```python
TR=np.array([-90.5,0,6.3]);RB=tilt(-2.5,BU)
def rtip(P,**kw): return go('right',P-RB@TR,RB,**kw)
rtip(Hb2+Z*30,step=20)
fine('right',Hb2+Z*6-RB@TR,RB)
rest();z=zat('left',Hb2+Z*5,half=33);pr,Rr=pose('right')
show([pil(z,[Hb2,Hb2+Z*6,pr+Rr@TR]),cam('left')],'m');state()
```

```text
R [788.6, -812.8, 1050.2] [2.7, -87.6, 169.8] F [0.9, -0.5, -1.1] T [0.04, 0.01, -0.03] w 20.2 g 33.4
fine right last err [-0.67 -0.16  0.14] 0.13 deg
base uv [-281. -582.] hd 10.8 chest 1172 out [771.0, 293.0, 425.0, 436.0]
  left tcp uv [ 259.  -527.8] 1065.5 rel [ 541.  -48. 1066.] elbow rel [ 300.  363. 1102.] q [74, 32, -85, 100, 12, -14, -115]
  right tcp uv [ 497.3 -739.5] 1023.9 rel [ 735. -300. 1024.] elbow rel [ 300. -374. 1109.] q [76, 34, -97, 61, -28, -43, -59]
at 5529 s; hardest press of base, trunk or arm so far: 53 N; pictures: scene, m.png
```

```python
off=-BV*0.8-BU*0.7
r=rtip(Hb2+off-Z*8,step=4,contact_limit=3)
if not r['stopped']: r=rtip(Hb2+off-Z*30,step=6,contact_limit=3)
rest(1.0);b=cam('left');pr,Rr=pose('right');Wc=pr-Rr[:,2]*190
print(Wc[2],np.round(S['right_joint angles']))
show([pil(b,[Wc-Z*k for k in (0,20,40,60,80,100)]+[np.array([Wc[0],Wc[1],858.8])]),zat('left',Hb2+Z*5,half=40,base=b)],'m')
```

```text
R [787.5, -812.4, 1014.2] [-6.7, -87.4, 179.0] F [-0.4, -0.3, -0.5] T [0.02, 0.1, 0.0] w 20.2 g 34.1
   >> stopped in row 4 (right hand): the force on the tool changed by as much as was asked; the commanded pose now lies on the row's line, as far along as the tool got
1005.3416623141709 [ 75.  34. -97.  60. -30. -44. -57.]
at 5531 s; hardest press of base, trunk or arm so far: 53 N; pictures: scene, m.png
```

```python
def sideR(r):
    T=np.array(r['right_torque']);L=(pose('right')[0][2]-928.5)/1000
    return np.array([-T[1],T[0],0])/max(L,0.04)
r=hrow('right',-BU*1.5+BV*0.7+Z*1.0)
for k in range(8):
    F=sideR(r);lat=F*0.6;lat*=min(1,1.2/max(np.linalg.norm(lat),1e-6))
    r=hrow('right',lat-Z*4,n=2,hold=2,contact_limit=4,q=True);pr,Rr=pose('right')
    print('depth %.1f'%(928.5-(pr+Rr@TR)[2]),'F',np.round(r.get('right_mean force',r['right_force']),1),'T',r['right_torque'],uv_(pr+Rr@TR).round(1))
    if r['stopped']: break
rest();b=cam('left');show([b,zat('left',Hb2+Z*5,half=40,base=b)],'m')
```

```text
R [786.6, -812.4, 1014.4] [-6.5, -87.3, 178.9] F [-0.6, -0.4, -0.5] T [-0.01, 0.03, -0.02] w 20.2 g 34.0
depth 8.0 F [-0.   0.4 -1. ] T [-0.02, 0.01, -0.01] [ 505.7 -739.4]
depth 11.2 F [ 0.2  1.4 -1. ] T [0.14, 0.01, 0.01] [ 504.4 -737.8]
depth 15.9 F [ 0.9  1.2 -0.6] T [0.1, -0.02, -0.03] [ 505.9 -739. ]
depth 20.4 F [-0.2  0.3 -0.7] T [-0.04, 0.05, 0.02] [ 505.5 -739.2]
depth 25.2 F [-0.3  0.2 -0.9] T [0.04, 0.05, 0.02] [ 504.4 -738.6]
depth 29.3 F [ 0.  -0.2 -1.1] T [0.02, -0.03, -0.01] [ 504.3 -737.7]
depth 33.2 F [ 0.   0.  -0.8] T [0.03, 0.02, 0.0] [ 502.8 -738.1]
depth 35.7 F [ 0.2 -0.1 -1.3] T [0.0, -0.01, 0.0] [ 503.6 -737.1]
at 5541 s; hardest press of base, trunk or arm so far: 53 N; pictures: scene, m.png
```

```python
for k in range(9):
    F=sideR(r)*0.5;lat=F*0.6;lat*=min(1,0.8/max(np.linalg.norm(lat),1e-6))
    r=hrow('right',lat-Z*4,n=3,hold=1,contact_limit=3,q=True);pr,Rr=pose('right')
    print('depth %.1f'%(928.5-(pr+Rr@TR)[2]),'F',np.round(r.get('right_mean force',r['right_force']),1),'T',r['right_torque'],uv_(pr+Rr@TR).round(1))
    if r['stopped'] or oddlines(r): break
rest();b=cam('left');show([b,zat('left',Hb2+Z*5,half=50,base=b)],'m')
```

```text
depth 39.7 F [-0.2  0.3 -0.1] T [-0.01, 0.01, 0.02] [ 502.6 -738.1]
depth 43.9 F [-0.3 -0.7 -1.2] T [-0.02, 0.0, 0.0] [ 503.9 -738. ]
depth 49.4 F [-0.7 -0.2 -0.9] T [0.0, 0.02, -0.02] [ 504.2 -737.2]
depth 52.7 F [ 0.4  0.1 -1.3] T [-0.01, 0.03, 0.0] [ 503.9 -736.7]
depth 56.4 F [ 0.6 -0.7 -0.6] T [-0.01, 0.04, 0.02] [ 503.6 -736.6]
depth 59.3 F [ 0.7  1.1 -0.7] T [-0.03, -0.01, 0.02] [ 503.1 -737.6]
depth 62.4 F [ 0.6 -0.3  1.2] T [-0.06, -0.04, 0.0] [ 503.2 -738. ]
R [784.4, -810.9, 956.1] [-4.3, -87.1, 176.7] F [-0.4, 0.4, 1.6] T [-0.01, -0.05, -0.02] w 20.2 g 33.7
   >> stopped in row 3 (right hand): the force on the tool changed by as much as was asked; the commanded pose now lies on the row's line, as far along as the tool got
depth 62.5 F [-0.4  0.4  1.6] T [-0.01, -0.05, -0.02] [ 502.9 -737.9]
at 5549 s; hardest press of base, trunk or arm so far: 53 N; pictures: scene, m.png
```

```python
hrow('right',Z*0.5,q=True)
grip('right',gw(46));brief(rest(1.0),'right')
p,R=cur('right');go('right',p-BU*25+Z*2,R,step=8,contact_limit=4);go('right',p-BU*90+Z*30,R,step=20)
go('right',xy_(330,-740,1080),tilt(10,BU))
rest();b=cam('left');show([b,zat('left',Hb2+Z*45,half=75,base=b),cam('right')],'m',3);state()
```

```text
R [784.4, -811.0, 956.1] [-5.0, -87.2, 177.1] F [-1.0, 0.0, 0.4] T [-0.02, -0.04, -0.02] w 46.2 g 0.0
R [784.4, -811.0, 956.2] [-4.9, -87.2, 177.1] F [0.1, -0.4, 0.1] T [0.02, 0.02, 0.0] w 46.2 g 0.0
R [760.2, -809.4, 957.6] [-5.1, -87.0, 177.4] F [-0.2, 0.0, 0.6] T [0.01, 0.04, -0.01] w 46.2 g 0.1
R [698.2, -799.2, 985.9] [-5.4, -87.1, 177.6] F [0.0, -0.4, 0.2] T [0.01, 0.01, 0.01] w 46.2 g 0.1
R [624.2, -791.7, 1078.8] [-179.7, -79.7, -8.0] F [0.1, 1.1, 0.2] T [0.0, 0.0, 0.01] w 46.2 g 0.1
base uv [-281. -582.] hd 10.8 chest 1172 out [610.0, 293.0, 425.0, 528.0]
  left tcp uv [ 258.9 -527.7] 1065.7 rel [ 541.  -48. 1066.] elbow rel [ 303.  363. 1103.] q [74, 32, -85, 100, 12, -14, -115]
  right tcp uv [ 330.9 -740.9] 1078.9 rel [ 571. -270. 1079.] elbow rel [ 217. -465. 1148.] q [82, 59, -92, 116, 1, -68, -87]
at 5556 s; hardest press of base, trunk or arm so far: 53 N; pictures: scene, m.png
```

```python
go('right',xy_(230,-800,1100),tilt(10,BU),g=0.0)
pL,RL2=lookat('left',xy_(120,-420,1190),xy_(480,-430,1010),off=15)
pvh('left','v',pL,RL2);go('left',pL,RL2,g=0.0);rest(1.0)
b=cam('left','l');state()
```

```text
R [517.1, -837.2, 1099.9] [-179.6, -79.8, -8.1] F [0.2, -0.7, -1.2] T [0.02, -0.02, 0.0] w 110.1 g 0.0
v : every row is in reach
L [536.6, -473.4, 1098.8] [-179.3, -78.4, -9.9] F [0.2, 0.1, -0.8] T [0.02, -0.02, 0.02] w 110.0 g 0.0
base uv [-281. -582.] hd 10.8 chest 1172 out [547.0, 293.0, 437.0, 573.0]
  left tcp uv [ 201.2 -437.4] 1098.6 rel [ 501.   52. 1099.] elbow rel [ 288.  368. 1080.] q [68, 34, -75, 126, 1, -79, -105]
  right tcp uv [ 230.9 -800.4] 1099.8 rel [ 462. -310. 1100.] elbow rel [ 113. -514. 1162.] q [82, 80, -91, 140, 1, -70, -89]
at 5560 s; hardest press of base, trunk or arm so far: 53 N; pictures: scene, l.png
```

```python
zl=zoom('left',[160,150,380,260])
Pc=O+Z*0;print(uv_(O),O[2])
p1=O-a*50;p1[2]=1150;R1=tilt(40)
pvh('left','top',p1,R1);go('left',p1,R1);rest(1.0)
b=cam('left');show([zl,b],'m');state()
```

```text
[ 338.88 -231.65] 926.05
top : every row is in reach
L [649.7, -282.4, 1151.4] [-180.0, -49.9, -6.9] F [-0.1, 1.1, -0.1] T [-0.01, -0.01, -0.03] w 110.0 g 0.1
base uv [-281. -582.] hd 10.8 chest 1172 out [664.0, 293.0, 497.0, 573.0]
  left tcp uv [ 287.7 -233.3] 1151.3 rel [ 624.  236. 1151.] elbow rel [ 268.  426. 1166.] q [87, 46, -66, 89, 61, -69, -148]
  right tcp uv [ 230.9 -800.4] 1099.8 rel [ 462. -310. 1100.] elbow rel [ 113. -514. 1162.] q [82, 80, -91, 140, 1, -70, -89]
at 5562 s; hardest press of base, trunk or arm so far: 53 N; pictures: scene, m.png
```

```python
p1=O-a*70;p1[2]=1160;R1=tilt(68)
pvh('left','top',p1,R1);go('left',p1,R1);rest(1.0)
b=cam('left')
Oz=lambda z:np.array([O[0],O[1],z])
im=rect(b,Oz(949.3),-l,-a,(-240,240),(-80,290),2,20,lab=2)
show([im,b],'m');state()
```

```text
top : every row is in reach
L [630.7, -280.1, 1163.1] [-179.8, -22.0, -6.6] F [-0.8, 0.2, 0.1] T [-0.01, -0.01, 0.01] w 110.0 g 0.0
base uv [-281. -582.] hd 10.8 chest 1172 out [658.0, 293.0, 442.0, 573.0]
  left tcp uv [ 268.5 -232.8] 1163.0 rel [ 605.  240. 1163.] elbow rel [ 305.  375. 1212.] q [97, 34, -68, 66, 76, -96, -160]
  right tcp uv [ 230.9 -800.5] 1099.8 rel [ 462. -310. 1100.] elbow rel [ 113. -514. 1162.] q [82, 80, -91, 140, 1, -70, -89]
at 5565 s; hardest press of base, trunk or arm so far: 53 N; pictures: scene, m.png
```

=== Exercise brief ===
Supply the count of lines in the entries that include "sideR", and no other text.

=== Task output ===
3